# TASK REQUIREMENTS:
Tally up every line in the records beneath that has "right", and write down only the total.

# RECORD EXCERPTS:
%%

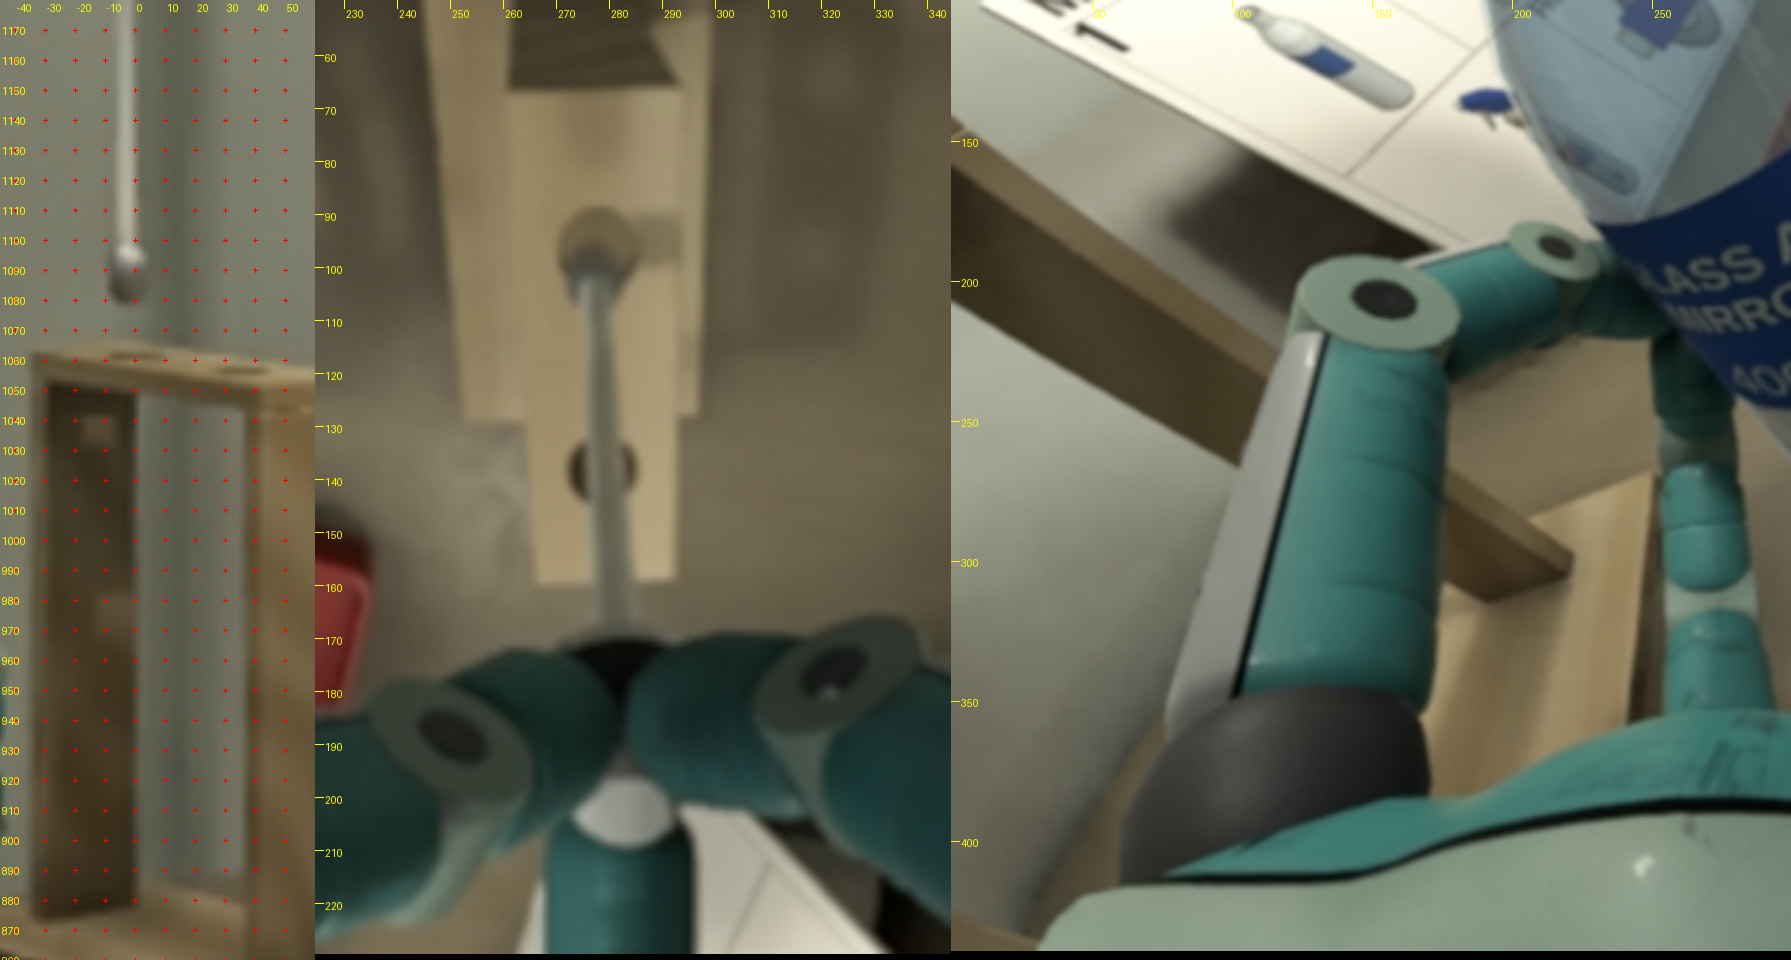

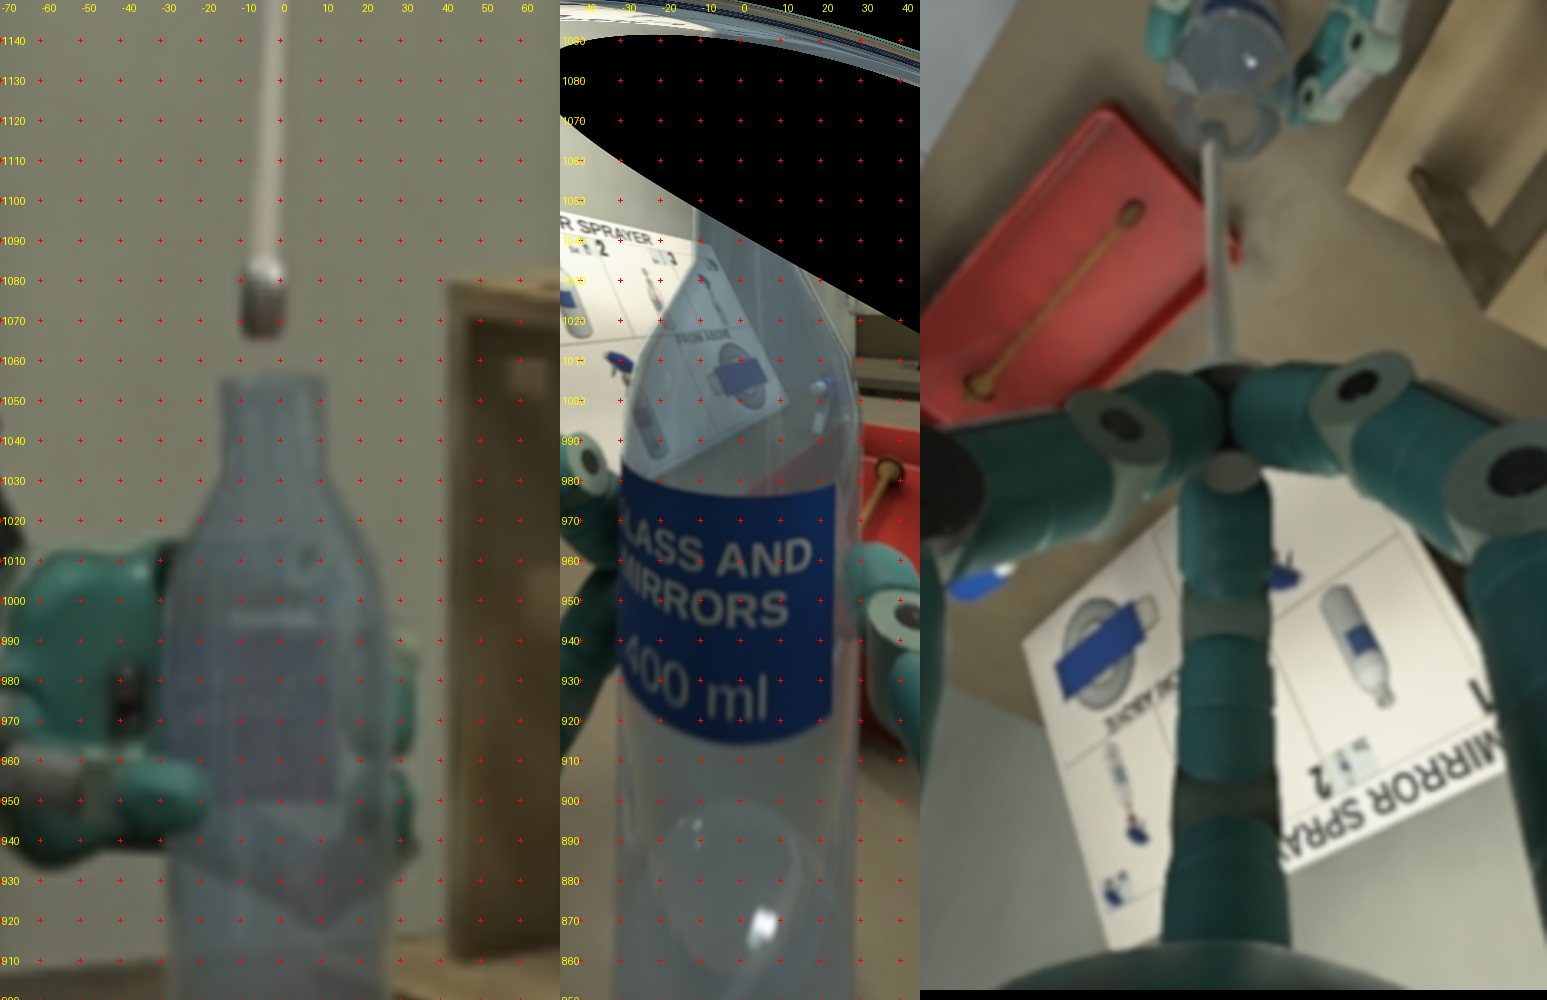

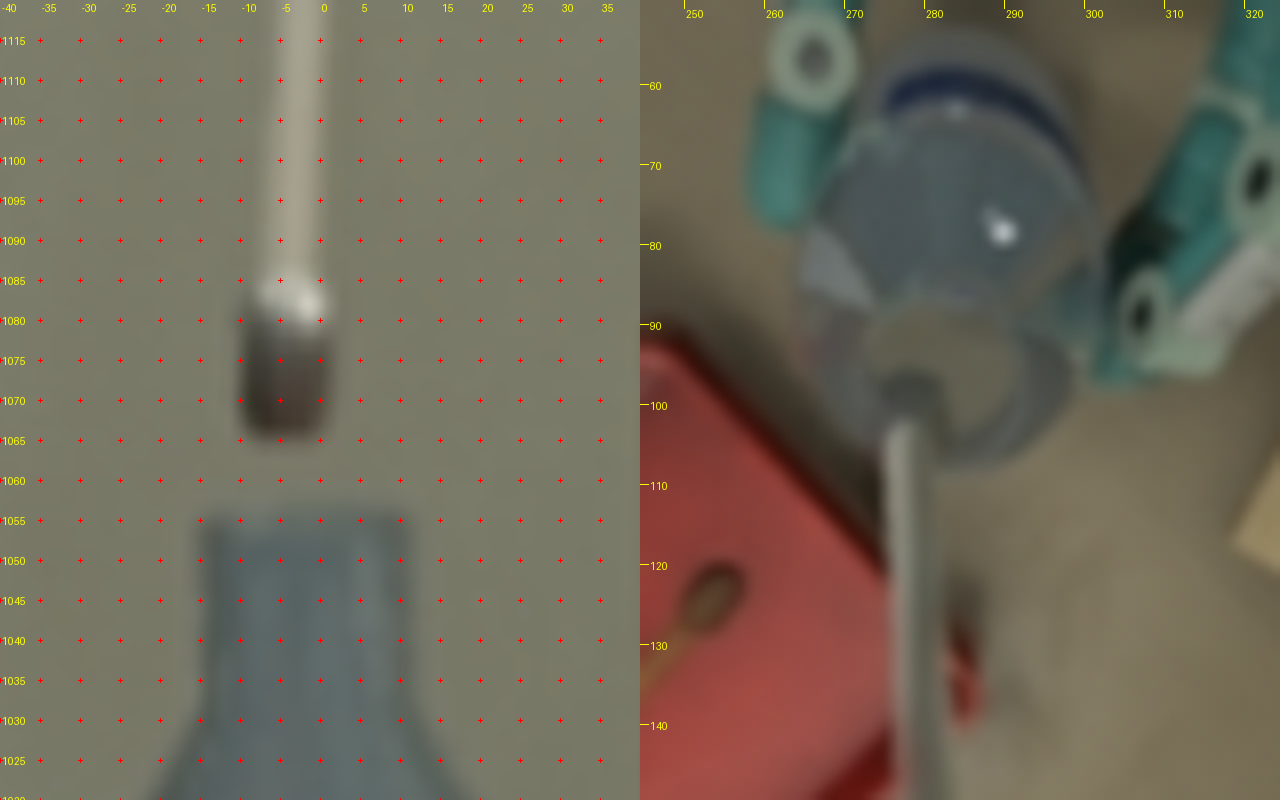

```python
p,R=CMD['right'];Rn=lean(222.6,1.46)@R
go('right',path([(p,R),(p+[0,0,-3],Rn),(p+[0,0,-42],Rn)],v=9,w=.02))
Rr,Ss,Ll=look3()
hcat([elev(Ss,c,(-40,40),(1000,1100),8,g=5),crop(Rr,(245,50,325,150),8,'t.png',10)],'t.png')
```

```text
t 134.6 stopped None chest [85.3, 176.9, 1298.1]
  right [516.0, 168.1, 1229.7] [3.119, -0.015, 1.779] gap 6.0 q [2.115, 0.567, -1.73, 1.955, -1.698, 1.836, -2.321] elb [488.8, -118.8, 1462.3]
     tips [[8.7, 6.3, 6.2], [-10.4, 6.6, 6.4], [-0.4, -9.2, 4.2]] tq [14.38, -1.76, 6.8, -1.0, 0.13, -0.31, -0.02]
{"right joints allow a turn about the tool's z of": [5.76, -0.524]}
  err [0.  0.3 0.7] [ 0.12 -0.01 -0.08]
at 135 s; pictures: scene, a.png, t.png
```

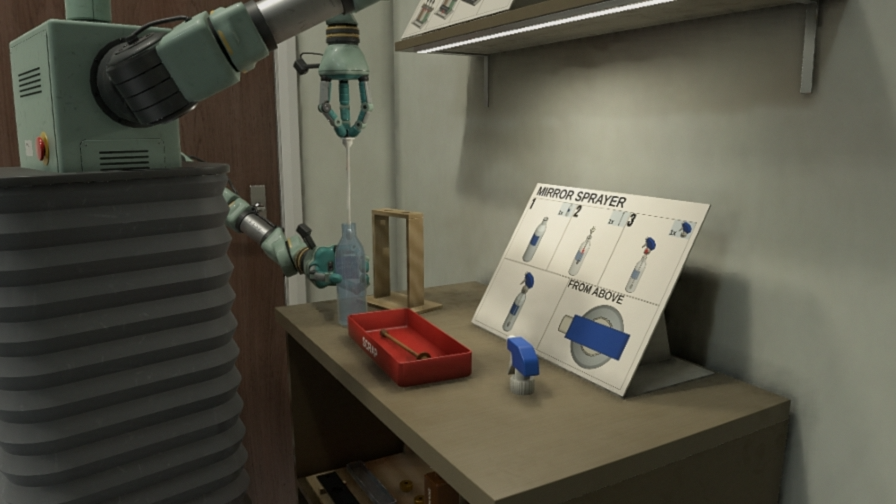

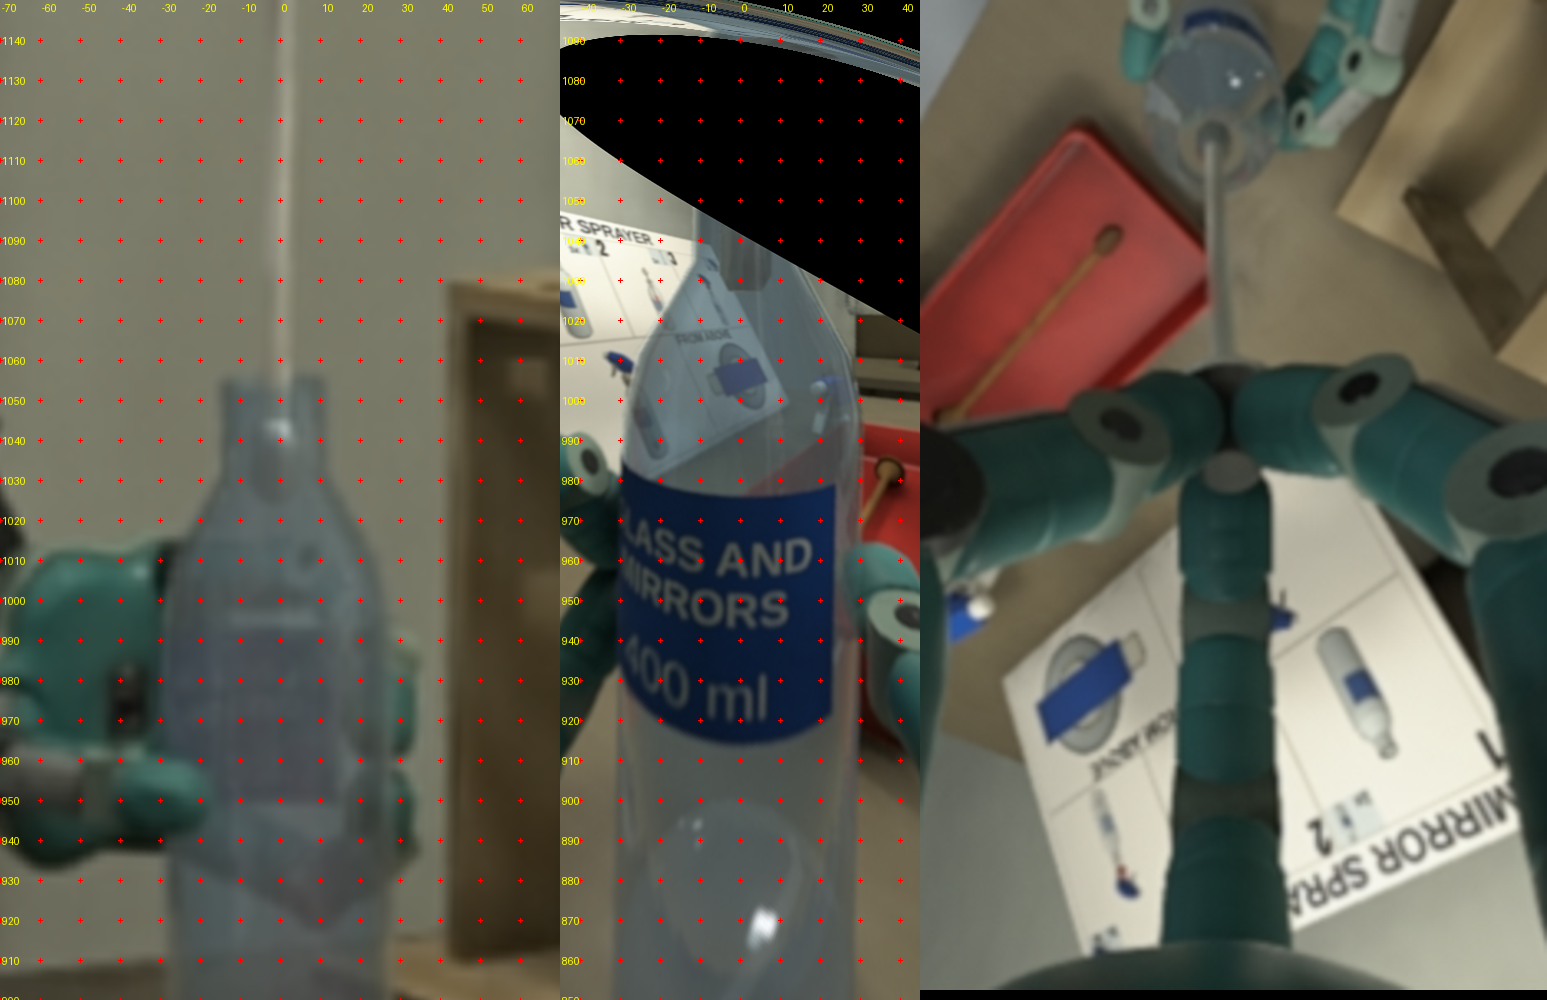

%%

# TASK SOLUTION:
4